Справив свои продажно-покупные дела, дед Игнат пошел в войсковой храм — Лукьяновна наказала поставить свечку Пресвятой Богородице, а от себя притулил огарок преподобному Ерофею — он считался покровителем казаков-конвойцев, ну и конечно же, другим каким угодникам, что подвернутся, без разницы, на всякий случай, авось в чем помогут… И на самой паперти ноздря в ноздрю наткнулся на Омельку Горбача. Как говорится, еще не успел шапку снять, не успел лба перекрестить… И хотя тот подстриг усы и обрезал свою лихую чуприну, дед его сразу узнал, да и тот не стал заноситься. Как водится, «поручкались», и слово за слово Омелько рассказал, что он теперь, можно сказать, расказачился, забился в городскую жизнь и вертаться в станицу не думает, даже жинку перетянул в Катеринодар — работает в буфете на железной дороге. Сам же он — бери выше: в красили подался, вместе с такими же, как он сам, веселыми хлопцами-вертопрахами крыши красит. Зарабатывает — на хлеб да на сало хватает. А главное — никто не завидует, работа хоть и верховая, но малозаметная.
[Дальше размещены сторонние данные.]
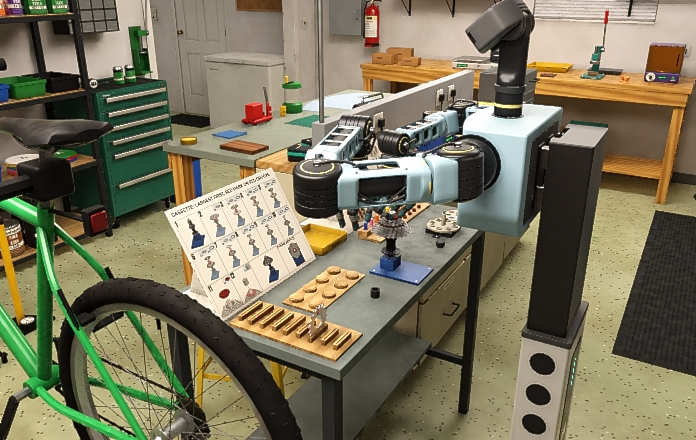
Больше наш дед Игнат того Омельку не видел, может, он и выжил в крутых передрягах последующих тридцатых годов. Городских коллективизация так не тряхнула, как станичных, хотя и их задело то, что называлось словом «саботаж», и голодомор, и высылка, и все остальное. Советская власть мало кого не доставала. Ну, дай ему Бог всего благополучного, парень он был хоть и любопытный, но без падлючества.
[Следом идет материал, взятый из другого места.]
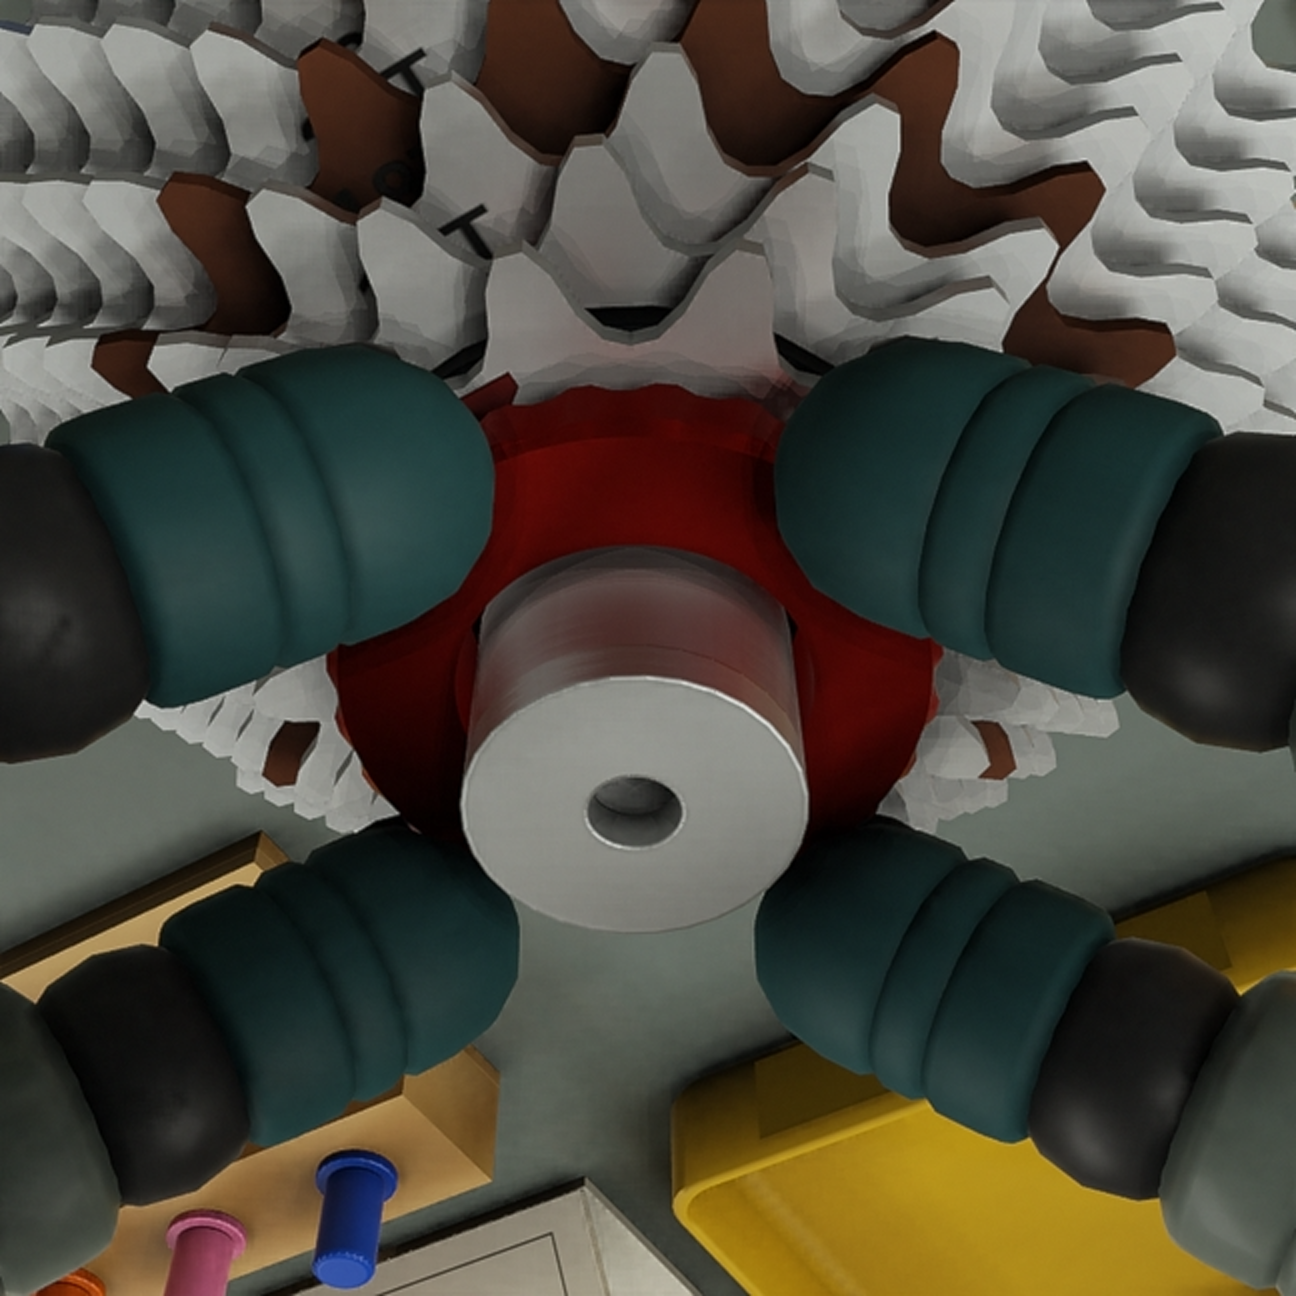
— А Прыськин племянник, — вспоминал дед Игнат, — проявился через немало годов и совсем с другого боку.

И рассказал, что сын его младшего брата Касьяна, а для нас — дедовых внуков, стало быть — двоюродный дядько, Андрей Касьянович, царствие ему небесное, в конце последней германской войны бился с японцами на китайской земле. Был он шофером на американском «Студере», а вот гаубицу «тягал» нашу, российскую.
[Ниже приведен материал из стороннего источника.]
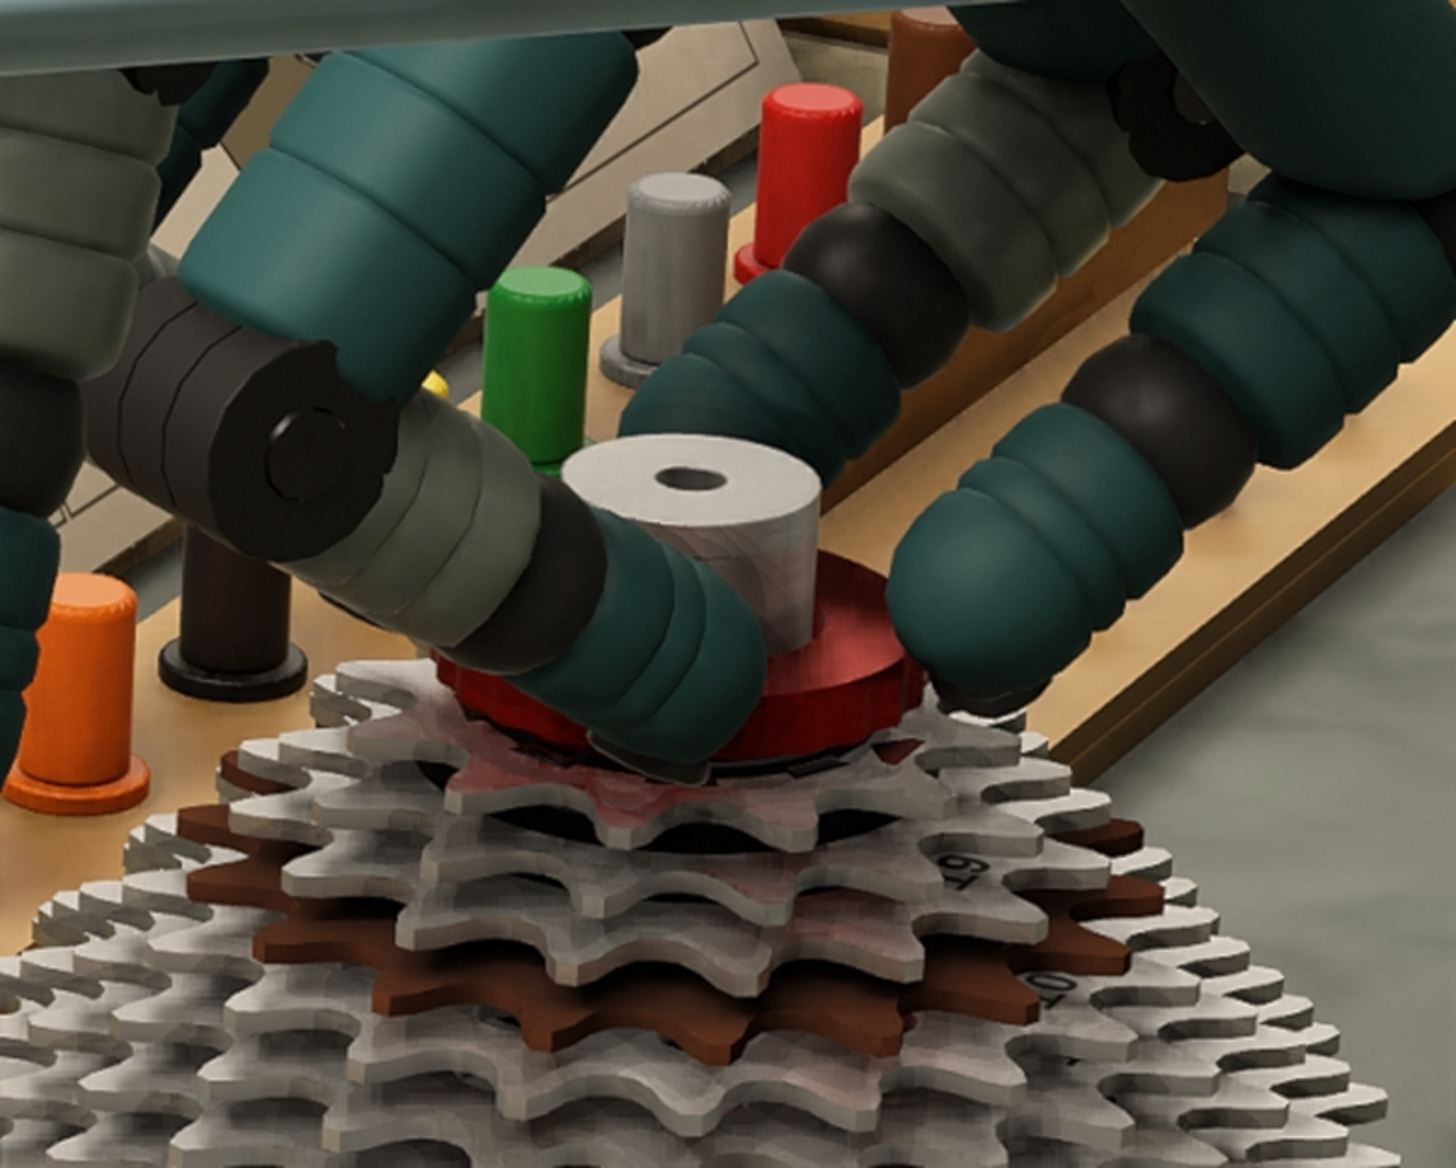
И надо ж было такому случиться, что уже после того, как все японцы, не выдержав нашей силы, посдавались, кое-где из укрепленных дотов отстреливались самураи-смертники, что говорится, до последнего. Чтобы на том свете попасть в вечное блаженство, такой самурай должен был погибнуть в бою за своего микаду-императора и уложить как можно больше врагов — для собственного счастья. Вот он и шпарит из пулемета, клята его душа, до последнего патрона, а последний, если он оставался, конечно, живым — для себя. Ну, а чтобы тот смертник ненароком не уполз из своего дота, его приковывали к пулемету цепью, как злого барбоса.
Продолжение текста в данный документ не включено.